Text of statute as originally enacted

Revised text of statute as amended

= Seamen's and Soldiers' False Characters Act 1906 =

Act of the Parliament of the United Kingdom

The Seamen's and Soldiers' False Characters Act 1906 (6 Edw. 7. c. 5) was an act of the Parliament of the United Kingdom. The act criminalised the forgery of discharge papers, held by those leaving the British armed forces. It also criminalised the use of false character statements by those seeking to join the armed forces and the making of such statements. The act was superseded in part by later legislation and there are no known prosecutions made under it. The act was repealed in 2008 following a recommendation by the Law Commission.

== Description ==
The act was passed at a time when there were many British ex-servicemen seeking employment. A veteran's discharge papers listed his period of service and reason for leaving the forces. They were their only means of explaining to a prospective employer their absence from the civilian workforce during their term of enlistment.

The act, which received royal assent on 22 June 1906, contains three sections. Section 1 criminalised the forging of discharge certificates of seamen or soldiers and also the impersonation of a holder of a certificate. The punishment stipulated by the act was a sentence of imprisonment (with or without hard labour) for a month or a fine of up to £20 for a first offence and a prison term of up to three months for subsequent offences. This section also defined the term "seaman" as any man who had served in His Majesty's naval forces and "soldier" as "a man who has served in His Majesty's military or marine forces".

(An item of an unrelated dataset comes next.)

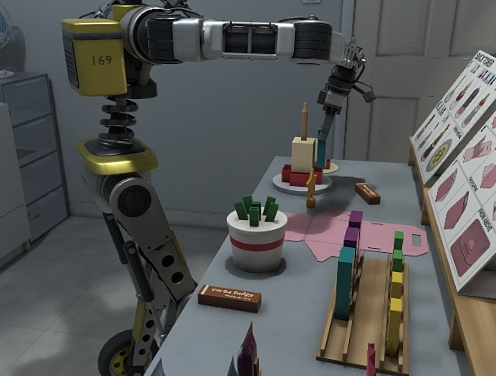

Section 2 established an offence for any prospective member of the armed forces to use a forged character statement to enter the forces and for any person to create a false statement to support the entry of another into the forces. The penalty for this was a £20 fine.

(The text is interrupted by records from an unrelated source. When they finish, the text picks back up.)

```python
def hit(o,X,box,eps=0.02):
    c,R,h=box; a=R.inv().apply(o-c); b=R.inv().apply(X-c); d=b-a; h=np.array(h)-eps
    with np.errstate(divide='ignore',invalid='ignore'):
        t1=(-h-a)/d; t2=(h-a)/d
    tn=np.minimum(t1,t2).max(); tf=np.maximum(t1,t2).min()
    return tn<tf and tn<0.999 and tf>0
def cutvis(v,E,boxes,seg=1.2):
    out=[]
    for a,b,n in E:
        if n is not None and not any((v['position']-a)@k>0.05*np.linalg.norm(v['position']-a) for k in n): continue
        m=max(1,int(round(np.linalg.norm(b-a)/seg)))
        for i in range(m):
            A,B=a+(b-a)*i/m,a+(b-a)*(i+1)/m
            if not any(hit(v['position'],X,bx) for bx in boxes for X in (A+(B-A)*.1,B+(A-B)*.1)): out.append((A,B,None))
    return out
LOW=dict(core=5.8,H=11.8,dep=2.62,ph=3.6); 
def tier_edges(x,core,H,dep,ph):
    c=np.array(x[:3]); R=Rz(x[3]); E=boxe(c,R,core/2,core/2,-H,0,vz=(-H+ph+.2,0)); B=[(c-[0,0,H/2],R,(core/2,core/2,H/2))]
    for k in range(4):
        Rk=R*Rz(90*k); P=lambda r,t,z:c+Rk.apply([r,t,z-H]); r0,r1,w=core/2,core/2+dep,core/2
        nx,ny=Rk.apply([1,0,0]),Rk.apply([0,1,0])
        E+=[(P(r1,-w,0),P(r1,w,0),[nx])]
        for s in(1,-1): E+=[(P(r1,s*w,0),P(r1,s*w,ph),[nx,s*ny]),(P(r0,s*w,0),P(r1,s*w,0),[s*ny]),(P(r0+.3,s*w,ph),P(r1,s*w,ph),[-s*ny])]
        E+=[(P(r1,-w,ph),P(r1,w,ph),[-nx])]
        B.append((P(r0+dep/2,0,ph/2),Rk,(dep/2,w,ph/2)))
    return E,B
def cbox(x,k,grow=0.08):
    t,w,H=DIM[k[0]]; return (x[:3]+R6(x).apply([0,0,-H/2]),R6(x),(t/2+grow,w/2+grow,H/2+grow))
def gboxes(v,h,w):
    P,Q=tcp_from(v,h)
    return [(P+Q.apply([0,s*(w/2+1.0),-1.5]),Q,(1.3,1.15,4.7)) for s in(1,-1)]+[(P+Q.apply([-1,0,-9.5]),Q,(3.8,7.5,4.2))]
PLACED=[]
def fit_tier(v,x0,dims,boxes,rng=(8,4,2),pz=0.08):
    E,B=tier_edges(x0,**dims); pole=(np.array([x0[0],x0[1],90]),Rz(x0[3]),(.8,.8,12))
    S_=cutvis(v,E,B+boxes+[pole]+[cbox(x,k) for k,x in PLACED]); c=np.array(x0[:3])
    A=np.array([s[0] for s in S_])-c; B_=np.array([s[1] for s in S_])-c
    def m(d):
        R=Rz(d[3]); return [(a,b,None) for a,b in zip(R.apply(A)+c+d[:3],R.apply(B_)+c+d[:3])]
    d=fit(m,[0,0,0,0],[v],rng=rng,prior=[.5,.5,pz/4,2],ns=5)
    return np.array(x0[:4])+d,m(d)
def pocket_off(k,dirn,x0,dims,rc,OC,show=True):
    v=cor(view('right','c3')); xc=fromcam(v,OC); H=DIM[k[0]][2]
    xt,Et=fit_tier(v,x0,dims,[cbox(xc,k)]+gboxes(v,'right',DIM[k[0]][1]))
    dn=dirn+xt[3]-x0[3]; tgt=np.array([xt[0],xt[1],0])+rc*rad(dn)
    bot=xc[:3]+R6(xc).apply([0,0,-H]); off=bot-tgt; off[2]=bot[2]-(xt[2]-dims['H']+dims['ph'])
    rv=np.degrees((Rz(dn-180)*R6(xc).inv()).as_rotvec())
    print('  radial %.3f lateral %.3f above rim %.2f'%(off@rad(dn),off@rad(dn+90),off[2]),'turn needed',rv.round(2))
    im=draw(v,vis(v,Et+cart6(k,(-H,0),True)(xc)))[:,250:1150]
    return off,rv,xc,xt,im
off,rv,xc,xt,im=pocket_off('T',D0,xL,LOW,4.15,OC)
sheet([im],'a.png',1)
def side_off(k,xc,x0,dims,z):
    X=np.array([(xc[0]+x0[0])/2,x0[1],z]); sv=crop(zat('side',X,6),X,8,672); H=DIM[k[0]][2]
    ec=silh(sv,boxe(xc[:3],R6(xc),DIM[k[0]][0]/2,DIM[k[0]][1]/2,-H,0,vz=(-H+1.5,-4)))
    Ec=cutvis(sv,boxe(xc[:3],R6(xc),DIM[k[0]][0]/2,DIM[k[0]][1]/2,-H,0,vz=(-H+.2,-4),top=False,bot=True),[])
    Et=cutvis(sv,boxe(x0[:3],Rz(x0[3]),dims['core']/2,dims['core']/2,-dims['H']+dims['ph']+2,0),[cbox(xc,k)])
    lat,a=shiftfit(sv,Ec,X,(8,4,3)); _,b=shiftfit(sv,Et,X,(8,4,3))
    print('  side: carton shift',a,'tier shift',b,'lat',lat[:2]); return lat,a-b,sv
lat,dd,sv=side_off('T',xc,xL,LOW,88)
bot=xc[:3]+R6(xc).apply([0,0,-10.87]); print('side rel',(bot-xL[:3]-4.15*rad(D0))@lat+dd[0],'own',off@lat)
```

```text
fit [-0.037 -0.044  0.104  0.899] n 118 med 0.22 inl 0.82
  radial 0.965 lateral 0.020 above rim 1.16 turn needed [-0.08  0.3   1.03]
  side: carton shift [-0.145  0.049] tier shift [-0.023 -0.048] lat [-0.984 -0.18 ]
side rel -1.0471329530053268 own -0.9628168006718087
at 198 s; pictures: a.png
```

Section 3 of the act extended a previous offence, under the Naval Enlistment Act 1853 (16 & 17 Vict. c. 69), of making a false statement to gain entry to the naval service to apply also to the naval reserve.

No prosecutions are known to have been made under any sections of the act.

== Repeal ==
The Section 1 offence of forging papers was repealed by the Forgery and Counterfeiting Act 1981. Its only outstanding effect was to criminalise the impersonation of a current or former member of the armed forces. This could also, where the intention was to make a gain or cause another a loss, be prosecuted as a fraud by false representation under the Fraud Act 2006.

Although it remained in force, section 2 of the act was effectively superseded by offences created under the Army Act 1955 (3 & 4 Eliz. 2. c. 18), Air Force Act 1955 (3 & 4 Eliz. 2. c. 19) and Armed Forces Act 1966 (for the Royal Navy) and the Reserve Forces Act 1996, which included greater penalties. Such an offence could also be prosecuted under the Fraud Act 2006.

Because the act was so little used and the offences prosecutable under other acts, the Law Commission recommended repeal of the entire act in its 18th Report on Statute Law Repeals of January 2008.

The whole act was repealed by section 1(1) of, and group 4 of part 1 of schedule 1 to, the Statute Law (Repeals) Act 2008, which came into force on 21 July 2008.

Despite the act being repealed, its prohibition on civilians dressing as a member of the armed forces continues to be regularly featured in lists of "strange UK laws".